In the course of his or her life, the average person sleeps for more than 25 years. Despite major advances in understanding the circadian and homeostatic factors that regulate sleep, still much is unknown about its functions: the reasons why we sleep. Sleep is believed to play important roles across a broad range of processes, including memory consolidation, neuroprotective actions, hormonal function, and interactions with the cardiovascular and immune systems.
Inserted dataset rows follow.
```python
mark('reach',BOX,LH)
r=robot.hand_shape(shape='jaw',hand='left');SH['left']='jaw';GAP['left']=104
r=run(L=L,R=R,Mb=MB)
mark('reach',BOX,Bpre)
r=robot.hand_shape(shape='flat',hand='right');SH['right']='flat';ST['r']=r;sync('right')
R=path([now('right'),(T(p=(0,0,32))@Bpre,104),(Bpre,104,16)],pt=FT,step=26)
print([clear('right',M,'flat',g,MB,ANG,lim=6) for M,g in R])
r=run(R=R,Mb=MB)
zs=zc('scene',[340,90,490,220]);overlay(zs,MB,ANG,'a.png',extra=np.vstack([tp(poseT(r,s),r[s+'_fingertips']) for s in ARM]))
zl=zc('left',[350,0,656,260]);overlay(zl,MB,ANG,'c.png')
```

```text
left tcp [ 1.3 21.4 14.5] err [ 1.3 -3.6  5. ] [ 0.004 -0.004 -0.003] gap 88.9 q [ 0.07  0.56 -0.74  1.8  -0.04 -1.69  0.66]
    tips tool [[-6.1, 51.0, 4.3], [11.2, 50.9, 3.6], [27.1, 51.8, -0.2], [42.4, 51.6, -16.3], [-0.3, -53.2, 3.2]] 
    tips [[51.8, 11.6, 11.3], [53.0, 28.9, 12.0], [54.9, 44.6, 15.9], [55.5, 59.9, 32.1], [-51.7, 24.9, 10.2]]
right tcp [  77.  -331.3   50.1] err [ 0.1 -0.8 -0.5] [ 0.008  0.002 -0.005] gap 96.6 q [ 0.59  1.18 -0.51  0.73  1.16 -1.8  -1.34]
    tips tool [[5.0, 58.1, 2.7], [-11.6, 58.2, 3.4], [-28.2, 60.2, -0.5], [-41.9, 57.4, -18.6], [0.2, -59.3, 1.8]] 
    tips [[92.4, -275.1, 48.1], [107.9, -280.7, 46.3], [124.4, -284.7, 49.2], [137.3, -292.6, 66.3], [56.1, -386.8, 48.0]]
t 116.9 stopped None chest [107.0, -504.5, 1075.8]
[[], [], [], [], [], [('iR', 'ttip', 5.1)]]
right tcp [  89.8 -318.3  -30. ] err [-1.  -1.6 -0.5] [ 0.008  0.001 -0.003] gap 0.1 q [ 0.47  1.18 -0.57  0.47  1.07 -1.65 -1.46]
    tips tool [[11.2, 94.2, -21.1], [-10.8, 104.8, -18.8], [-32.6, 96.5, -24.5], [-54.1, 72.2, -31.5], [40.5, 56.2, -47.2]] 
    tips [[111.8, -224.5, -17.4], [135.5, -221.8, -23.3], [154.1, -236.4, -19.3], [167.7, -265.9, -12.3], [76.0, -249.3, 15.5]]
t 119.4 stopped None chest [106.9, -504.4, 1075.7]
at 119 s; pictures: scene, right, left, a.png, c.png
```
Nonetheless, in many ways “sleep” currrently remains an umbrella term for a heterogeneous set of interacting processes that need to be better characterized and understood.
Individual differences in sleep
People vary considerably in their typical quality and quantity of sleep. On one level, brain activity as measured by the electroencephalogram (EEG) is a heritable “fingerprint”, aspects of which correlate with a range of clinical, demographic and cognitive variables. On another level, individuals suffering from disorders of sleep (including sleep apnea, insomnia, hypersomnia and narcolepsy) can exhibit markedly aberrant sleep patterns. The genetic bases for most of this clinically meaningful variability is largely unknown, however.
Sleep and health
Individual differences in sleep (especially lack of sleep) have been associated with a host of chronic medical conditions including obesity, diabetes, hypertension, heart disease and – ultimately – shortened life expectancy. For some disorders (e.g. major depressive disorder and bipolar disorder) sleep problems are core clinical features. The direction of these associations is typically unclear, however. Do sleep problems lead to disease, or disease to abnormal sleep? Or does a third factor – such as shared genetic basis – give rise to both sleep and health phenotypes? Delineating these types of causal networks will be important because it can provide a basis for identifying targets for intervention and patient stratification.